Dedos Magullados en niños y como Tratarlo

Dedos MagulladosParece que los niños casi siempre se están magullando los dedos con las portezuelas de los automóviles, los cajones de un escritorio, los martillos o las pelotas de béisbol.

Las magulladuras que afectan únicamente la punta del dedo (denominada falangeta) y no producen una herida importante, rara vez necesitan la atención de un médico.

Un problema doloroso que los padres pueden arreglar fácilmente es la acumulación de sangre debajo de una uña (hematoma subungueal). El método se describe más adelante bajo el rubro de tratamiento casero.

Las fracturas de este segmento distal de los dedos no se tratan, a menos que afecten la articulación. Muchos médicos opinan que es improcedente entablillar un dedo, incluso cuando hay fractura. Si bien la férula disminuye el dolor, puede también aumentar la rigidez de la articulación después de consolidada la fractura.

Sin embargo, si no se entablilla el dedo, el dolor puede persistir más tiempo. De cualquier manera, conviene discutir con el médico las ventajas y las desventajas de las férulas.

Si la magulladura afecta otras partes del dedo y el niño puede moverlo con facilidad, entonces está indicado el tratamiento casero, que consiste en una compresa con hielo, para disminuir la hinchazón, y aspirina o acetametofén, para mitigar el dolor.

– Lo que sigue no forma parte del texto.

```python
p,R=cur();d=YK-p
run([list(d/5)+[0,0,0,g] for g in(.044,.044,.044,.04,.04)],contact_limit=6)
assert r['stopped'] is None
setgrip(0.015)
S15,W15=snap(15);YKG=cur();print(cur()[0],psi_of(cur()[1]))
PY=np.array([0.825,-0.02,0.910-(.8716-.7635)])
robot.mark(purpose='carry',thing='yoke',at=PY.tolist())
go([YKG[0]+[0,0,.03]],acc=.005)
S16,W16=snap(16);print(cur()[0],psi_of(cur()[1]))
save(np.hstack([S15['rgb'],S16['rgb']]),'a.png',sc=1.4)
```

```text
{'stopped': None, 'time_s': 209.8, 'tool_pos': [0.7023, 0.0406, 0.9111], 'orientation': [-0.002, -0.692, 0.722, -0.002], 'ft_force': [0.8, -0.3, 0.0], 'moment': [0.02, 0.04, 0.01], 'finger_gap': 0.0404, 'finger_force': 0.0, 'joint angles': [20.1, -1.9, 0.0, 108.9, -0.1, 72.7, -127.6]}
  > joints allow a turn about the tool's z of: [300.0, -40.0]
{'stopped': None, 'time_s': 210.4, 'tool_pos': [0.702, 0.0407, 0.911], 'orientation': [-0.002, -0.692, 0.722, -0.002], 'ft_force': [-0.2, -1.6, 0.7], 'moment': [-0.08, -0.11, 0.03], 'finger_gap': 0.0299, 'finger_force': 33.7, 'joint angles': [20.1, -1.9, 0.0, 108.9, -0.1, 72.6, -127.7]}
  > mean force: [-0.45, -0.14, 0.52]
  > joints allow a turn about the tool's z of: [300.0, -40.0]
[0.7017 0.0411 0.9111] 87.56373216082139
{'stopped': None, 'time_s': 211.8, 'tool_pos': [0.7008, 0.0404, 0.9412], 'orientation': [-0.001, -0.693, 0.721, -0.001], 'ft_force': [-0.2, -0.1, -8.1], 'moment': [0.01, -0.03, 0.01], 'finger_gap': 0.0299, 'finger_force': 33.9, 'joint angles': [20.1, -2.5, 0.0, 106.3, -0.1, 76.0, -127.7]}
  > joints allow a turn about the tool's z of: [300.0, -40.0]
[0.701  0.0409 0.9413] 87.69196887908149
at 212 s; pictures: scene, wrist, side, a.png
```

Las uñas a menudo quedan dislocadas en estas lesiones. No hace falta extirpar la uña entera; la parte que este desprendida debe cortarse, para evitar que se enganche en cualquier objeto, lo que produce dolor. La renovación completa de una uña requiere de4 a6 semanas.

Tratamiento casero

Cuando la cantidad de sangre acumulada debajo de la uña es considerable y produce dolor, es fácil resolver el problema. Basta utilizar un alambre recto, por ejemplo, el que se forma al enderezar un clip. Se sujeta el alambre de un extremo con unas pinzas, y el otro extremo, que se ha calentado al fuego, se aplica a la uña para perforarla.

La mano que sostiene las pinzas debe mantenerse firme con ayuda de la otra, para que el alambre, bien caliente, atraviese sólo la uña, sin llegar al dedo. La sangre acumulada bajo la uña puede entonces brotar a través del orificio; esto reduce la presión subungueal y mitiga el dolor.

Si se cierra el orificio y se vuelve a acumular la sangre, se puede repetir el procedimiento en el mismo punto.